Quem é a moça da pintura de Kramskoi ‘A Desconhecida’, na Galeria Tretiakov?

A bela do quadro foi apelidada de "Mona Lisa russa". Mas quem serviu de modelo e de que trata esta pintura?

Perigosamente desacompanhada

Galeria Tretiakov "A Desconhecida."
Galeria Tretiakov

Atrás da beldade sentada em uma carruagem de dois lugares, é fácil reconhecer o Teatro Aleksandrinski e os contornos do Palácio Anitchkov, em São Petersburgo.

Os contemporâneos de Ivan Kramskoi (1837-1887) ficaram escandalizados com esta pintura de 1883: uma jovem estava sendo retratada sentada na carruagem sozinha, sem um homem para lhe acompanhar — algo inédito para a época!

Era quase impossível, então, uma dama sair sozinha: ela estava sempre com o pai, o marido, o irmão ou algum outro parente do sexo masculino “para protegê-la”.

Vestida seguindo a última moda

Karl Beggrov Teatro AleksandrInski.
Karl Beggrov

A desconhecida parecia estar usando do bom e do melhor: um chapéu de veludo com uma pena de avestruz e uma pérola, luvas de couro de fino acabamento (que foram apelidadas de “suecas”) e um casaco estilo "Skobelev" com fitas e detalhes em pele.

Pode parecer que esse é apenas um "look da moda" com as peças mais atuais da estação. Mas somente as senhoras de reputação duvidosa podiam se vestir assim: entre os aristocratas, era considerado indecente usar roupas da moda.

Os críticos da época não se contiveram: chamaram a retratada de "cocotte na charrete", "horror da cidade grande", "camélia de alto custo".

Amante do imperador ou filha do artista?

Domínio público Zinaída Skobeleva.
Domínio público

Há muitas hipóteses sobre quem o artista retratou realmente — algumas plausíveis e outras fantásticas. A mais prosaica é a de que a modelo de Kramskoi era uma prostituta cara – um indício disso seria a vista do Palácio Anitchkov, perto do qual as chamadas “mulheres da noite” se reuniam na Praça Aleksandrinski. Outras versões ligam a desconhecida à dinastia Romanov.

É possível também que a retratada seja a irmã do general Skobelev, Zinaída Bogarne, já que a princesa de Leuchtenberg teve um caso com o grão-duque Aleksêi Aleksándrovitch.

Ela também poderia ser a princesa Ekaterina Dolgorúkova, esposa morganática (ou seja, de outro nível social, mais baixo) de Alexandre 2°. Eles não tinham medo de quebrar as regras de decoro e, às vezes, saíam para passear em uma carruagem aberta.

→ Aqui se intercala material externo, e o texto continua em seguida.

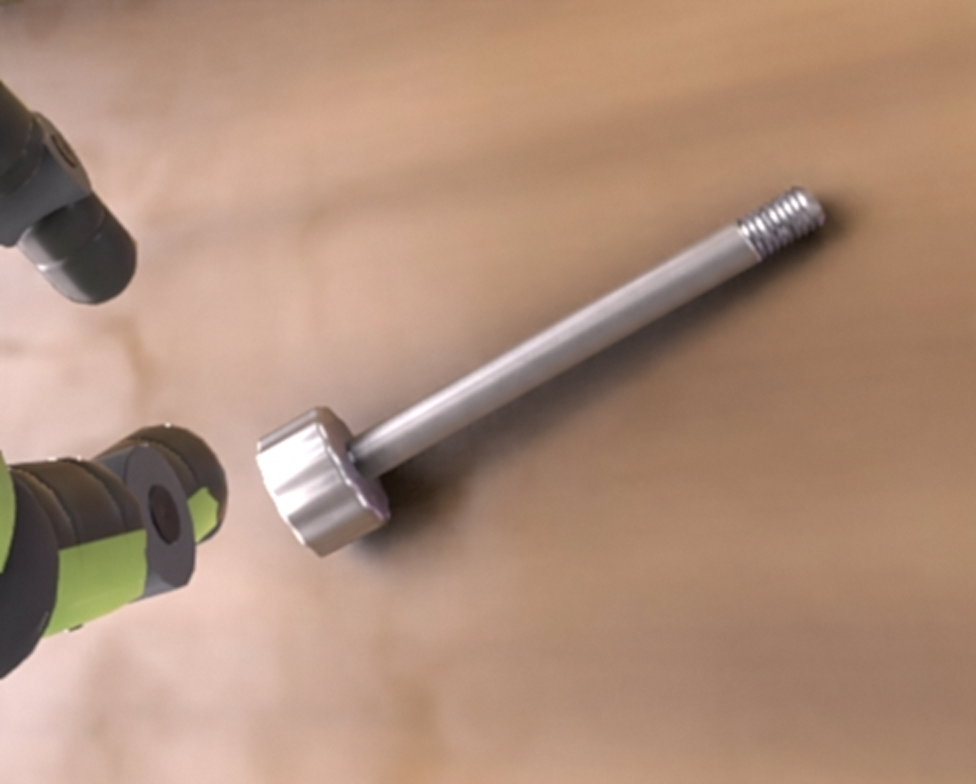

Existe ainda a hipótese de que a desconhecida seja a princesa Varvara Turkestánova, dama de honra da imperatriz Maria Fiódorovna e amante de Alexandre 1°.

Outras conjecturas, menos populares e realistas, são de a moça é a filha de Ivan Kramskoi, Sofia, ou ainda Matriona Savvichna Bestujeva (já que o príncipe Bestujev se apaixonou perdidamente pela copeira da tia e obteve permissão para casar com ela, apesar das diferenças na escala social).

Má sorte

Gavriil Grigorov / TASS "A Desconhecida" na parede da Galeria Tretiakov.
Gavriil Grigorov / TASS

Existem muitas lendas ligadas à pintura de Kramskoi. Segundo uma delas, “A Desconhecida" traria má sorte. O artista foi o primeiro a sentir isso: ao contrário do que se esperava, Pável Tretiakov não adquiriu a obra para sua coleção.

Além disso, os proprietários da pintura viveram repetidamente uma verdadeira maré de azar: dependência do álcool, uma esposa que fugiu com o amante, um incêndio no qual apenas a tela de Kramskoi saiu ilesa...

Seus últimos proprietários foram o fabricante de açúcar Pavel Kharitonenko e sua esposa, Vera. Em 1917, sua mansão em Moscou, juntamente com a coleção de pinturas, foi nacionalizada.

Em 1925, "A Desconhecida" passou finalmente a fazer parte da coleção da Galeria Tretiakov, como esperado.